The world of online advertising has largely become a one-way highway that travels through centralized advertising networks.
These structures were created out of necessity at first but have since become a major barrier to competition and free flow of revenues. The situation has been left mostly untouched out of convenience—people still make money advertising, even though part of their earnings is skimmed off in fees, commissions, and other costs related to using these networks.
Nevertheless, the current model doesn’t provide a more competitive landscape, and it decidedly only benefits one side of the equation: the publishers who control the networks. Moreover, the status quo has become entrenched as the biggest actors—companies like Facebook and Google—face challenges that seem unsolvable such as bot proliferation, increasing traffic to invalid sites, and cases of blatant fraud. Even so, blockchain-based ad networks claim to have a better way, and it may have answers to heretofore unanswerable questions in the industry. Namely, the industry has recently been plagued by a wave of fraud, bots, and spam that threatens the entire business model’s efficiency.
Centralization invites a lack of clarity
Centralization by itself is not an inherently bad thing. It can improve the efficiency of networks by reducing the distance information needs to travel, and it makes management of the full network much easier. Regardless, centralization in practice tends to have some unforeseen and unexpected side effects. First among these is a reduction in transparency across the network that invites dishonest, profit-taking, and even potentially fraudulent activity that can go unchecked due to a lack of accountability.
Because managers of centralized ad networks aren’t obligated to reveal their inner workings to advertisers, there is no way to guarantee that traffic, views, and click-throughs are real and not bots. At a certain point, there has to be an implicit trust on the side of advertisers that publishers are working in their best interests, something that is not always given. This murkiness has led to instances where an ad network’s traffic is 60% fraudulent in many cases, and 100% in a few more.
To resolve this, companies like The Marketing Group are looking to blockchain to help alleviate the issue of bots and fraud on ad networks. The company has created a system that improves accountability with blockchain’s open ledger technology, which allows buyers to see where their dollars are being placed. The ability to verify transactions and see how each dollar spent translated into ad buys can reduce the waste caused by fraud. The company’s goal is to add transparency to an industry that due to automation and centralization has become embroiled in a crisis of trust.
The costs of a centralized system are prohibitive
More than fraud, though, is the problem of cost-effectiveness. Ad networks represented a straightforward way to simplify the process of finding and placing ads in the right website, but they have since morphed into a system that extracts significant value at all points across the chain without adding real value. The core issue is that the system is set up with gatekeepers at every point between advertisers and publishers, increasing costs and pressure to show results in measurable terms.
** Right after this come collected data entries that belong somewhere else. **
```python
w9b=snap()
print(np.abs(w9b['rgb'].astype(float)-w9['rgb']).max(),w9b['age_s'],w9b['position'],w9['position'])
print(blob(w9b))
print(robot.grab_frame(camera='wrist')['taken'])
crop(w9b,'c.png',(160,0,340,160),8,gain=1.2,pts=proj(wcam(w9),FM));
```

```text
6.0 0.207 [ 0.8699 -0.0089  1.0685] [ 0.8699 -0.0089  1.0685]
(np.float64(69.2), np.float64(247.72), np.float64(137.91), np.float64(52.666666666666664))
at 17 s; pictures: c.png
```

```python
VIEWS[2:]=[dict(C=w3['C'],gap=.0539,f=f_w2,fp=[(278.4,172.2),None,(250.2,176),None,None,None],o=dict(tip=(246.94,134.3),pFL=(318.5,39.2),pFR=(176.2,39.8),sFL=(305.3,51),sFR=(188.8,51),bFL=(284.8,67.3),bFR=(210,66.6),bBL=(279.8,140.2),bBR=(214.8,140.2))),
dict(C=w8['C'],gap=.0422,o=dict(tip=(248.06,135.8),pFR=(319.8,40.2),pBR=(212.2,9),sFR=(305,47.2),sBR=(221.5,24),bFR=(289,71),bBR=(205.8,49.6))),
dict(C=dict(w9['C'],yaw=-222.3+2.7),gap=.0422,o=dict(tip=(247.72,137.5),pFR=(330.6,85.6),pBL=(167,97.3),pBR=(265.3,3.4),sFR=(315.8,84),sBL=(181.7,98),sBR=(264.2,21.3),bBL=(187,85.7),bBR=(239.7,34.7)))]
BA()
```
This pressure means marketers and advertisers have little incentive to fix ad networks as fraud and bot traffic makes their centralized systems seem highly successful. In this case, some blockchain companies are taking a different tack. Blockchain ad platform Kind Ads is looking to solve this issue and more. The company is busily building a decentralized ad network that seeks to remove the influence of middlemen and the costs they place on all transactions. However, it is also concerned with user experience, implementing less intrusive and irritating ads. To that end, the company’s token can also be used to reward sites that are known to be ‘good traffic’ as well as create more integrated ad strategies. This additional focus by Kind Ads makes it a likely top contender to unseat some of the entrenched ad networks.
Similarly, Adex, a decentralized network, is looking to improve the bidding and placement process by creating a system that allows for more transparent auctions and placement. The company’s commitment to transparency, and a more balanced dynamic is based on blockchain’s ability to disintermediate. The BAT token is also entering the game, though it delivers a much simpler dynamic than its marketplace counterparts. The company behind it simply offers the token as a way for publishers and advertisers to exchange value without sacrificing user privacy and efficiency.
Removing the barriers to openness
The ad industry remains slightly paradoxical. There is a strong need for robust ad networks that abridge the job of marketers and advertisers looking to place their companies in highly visible locations. There is also a strong incentive on the part of networks to engage in dishonest practices to boost their metrics and appear more successful. This dynamic doesn’t lend itself to honesty or even efficient interaction.
Blockchain has the potential to resolve many of the issues, including the rampant fraud that is quickly, and unfortunately, becoming a central point of contention within the industry. By embracing the technology’s propensity to disintermediate and democratize, companies can create models that let ad networks continue generate revenues but balance the scales to offer advertisers a better shake alongside a more accountable and equitable return on their own investments.